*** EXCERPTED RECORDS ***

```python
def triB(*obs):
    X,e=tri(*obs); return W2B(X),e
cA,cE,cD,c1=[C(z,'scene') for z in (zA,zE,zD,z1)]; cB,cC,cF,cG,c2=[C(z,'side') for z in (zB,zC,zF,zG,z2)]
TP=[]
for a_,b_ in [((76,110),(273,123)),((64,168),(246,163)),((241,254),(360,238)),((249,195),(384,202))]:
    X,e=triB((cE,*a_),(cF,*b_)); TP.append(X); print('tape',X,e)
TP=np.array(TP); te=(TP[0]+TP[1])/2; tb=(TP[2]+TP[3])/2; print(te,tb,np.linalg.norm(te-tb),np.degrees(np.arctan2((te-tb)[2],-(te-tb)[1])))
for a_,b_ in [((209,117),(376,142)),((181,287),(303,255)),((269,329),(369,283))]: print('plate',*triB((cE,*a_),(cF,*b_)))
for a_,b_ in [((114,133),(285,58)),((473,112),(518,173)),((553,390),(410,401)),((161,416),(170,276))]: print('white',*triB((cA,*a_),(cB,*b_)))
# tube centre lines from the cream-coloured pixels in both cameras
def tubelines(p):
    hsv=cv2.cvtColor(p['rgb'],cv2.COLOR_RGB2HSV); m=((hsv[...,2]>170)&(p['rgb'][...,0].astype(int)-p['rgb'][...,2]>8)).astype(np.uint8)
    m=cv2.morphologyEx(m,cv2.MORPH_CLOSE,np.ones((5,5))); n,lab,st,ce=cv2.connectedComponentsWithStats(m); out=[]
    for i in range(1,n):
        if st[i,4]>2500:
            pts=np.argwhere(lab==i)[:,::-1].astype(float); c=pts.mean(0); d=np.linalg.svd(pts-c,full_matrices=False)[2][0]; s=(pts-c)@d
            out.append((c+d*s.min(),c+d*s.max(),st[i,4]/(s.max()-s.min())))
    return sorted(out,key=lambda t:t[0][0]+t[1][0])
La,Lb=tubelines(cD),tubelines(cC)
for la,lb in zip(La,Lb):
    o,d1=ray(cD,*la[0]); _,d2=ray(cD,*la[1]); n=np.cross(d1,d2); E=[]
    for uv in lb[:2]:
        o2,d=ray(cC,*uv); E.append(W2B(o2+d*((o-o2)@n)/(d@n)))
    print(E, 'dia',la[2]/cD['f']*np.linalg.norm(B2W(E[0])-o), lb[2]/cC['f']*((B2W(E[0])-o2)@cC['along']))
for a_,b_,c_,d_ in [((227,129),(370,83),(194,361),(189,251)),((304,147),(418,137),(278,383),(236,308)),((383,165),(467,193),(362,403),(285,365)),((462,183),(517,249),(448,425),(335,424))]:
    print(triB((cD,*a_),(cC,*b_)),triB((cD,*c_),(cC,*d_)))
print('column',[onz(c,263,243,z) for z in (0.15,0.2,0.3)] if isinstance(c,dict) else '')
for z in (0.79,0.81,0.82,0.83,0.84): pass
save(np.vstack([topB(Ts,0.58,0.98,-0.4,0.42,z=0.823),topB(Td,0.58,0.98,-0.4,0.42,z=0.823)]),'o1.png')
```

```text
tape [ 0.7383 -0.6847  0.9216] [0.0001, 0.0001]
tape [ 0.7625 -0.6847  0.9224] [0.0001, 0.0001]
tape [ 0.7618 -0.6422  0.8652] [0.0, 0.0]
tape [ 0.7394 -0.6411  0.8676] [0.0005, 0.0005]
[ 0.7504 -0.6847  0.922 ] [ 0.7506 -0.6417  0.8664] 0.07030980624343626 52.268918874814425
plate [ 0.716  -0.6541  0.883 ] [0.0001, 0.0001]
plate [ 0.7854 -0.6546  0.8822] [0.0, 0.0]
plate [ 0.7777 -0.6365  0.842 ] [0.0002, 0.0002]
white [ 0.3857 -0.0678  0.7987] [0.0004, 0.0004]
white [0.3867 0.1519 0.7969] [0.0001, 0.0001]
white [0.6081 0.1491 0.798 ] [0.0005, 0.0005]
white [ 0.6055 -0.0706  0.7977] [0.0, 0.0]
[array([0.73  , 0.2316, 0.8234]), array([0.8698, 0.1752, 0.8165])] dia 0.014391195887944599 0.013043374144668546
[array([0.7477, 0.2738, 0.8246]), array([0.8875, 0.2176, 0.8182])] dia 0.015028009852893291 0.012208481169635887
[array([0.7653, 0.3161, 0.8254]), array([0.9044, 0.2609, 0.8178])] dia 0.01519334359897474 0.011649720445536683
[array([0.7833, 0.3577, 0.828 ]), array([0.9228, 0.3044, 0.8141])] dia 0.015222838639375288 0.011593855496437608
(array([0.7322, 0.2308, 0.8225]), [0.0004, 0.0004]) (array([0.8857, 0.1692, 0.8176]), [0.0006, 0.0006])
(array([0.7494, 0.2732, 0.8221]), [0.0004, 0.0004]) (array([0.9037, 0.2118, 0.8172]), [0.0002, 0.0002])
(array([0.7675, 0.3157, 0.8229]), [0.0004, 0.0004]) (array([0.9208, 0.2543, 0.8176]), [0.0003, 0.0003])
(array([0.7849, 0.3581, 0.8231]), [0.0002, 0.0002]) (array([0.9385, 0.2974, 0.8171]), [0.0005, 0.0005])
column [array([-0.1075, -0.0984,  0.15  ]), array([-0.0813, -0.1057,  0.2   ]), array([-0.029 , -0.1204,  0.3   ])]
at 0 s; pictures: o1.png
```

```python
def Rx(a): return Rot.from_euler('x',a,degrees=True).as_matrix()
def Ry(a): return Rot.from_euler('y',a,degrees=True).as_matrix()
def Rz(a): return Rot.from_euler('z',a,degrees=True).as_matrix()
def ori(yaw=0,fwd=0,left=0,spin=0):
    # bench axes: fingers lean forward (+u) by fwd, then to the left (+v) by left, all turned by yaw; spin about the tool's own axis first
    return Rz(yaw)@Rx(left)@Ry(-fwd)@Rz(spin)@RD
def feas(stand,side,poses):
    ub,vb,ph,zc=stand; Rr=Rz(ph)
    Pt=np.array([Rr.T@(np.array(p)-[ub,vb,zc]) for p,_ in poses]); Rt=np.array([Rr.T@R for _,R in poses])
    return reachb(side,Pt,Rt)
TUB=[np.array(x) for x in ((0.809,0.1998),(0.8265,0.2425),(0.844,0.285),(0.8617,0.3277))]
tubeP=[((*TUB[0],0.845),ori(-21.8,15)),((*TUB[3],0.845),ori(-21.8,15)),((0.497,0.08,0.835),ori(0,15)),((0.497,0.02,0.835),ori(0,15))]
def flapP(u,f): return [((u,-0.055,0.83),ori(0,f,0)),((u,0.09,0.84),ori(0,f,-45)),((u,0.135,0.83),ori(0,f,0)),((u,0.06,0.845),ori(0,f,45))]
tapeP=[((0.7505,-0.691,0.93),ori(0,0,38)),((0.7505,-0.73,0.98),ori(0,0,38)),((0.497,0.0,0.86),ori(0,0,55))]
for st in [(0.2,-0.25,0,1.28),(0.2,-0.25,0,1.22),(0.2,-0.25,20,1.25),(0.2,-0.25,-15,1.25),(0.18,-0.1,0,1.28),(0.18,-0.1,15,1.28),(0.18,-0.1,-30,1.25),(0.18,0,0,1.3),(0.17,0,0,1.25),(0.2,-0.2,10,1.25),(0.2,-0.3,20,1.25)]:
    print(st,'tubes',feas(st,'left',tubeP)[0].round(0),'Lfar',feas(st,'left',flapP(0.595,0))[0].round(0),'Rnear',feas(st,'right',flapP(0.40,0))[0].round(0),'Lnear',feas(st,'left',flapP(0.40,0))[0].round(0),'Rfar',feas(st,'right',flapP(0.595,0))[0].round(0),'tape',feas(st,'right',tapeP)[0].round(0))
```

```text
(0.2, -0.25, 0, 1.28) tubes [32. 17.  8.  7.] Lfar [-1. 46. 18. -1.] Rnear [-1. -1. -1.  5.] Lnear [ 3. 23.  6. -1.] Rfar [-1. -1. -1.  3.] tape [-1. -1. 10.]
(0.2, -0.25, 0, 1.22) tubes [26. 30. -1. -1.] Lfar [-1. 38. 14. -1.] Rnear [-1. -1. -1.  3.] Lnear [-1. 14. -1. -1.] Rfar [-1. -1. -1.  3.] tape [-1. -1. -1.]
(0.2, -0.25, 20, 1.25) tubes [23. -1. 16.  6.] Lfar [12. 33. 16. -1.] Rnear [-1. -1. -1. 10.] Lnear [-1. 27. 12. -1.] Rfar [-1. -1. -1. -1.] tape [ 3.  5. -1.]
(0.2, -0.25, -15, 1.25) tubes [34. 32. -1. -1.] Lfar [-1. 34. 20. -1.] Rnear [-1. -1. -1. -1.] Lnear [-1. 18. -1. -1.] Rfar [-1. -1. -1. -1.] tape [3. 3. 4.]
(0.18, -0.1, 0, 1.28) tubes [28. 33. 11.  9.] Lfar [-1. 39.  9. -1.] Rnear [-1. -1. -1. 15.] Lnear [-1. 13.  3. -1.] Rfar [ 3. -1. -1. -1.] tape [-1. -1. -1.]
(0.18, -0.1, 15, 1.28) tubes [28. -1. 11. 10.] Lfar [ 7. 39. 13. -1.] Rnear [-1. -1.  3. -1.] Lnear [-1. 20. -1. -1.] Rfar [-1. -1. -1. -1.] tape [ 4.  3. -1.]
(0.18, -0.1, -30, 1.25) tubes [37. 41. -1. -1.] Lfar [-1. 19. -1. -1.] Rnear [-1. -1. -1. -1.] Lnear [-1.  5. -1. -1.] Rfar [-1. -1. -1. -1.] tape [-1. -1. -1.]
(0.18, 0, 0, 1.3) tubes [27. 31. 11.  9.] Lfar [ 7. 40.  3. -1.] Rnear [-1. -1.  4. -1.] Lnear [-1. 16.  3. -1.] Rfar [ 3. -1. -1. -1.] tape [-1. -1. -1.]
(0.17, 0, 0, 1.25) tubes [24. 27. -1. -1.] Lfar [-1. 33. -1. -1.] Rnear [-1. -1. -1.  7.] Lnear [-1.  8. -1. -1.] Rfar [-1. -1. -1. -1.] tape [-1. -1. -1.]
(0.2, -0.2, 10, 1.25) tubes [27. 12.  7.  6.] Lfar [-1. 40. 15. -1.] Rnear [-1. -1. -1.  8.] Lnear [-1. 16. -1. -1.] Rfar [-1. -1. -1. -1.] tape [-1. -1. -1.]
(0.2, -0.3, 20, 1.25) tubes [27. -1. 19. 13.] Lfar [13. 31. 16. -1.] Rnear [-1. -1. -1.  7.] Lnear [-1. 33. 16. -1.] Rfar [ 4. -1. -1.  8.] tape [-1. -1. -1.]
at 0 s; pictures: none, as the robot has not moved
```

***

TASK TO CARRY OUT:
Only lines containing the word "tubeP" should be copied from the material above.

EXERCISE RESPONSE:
tubeP=[((*TUB[0],0.845),ori(-21.8,15)),((*TUB[3],0.845),ori(-21.8,15)),((0.497,0.08,0.835),ori(0,15)),((0.497,0.02,0.835),ori(0,15))]
    print(st,'tubes',feas(st,'left',tubeP)[0].round(0),'Lfar',feas(st,'left',flapP(0.595,0))[0].round(0),'Rnear',feas(st,'right',flapP(0.40,0))[0].round(0),'Lnear',feas(st,'left',flapP(0.40,0))[0].round(0),'Rfar',feas(st,'right',flapP(0.595,0))[0].round(0),'tape',feas(st,'right',tapeP)[0].round(0))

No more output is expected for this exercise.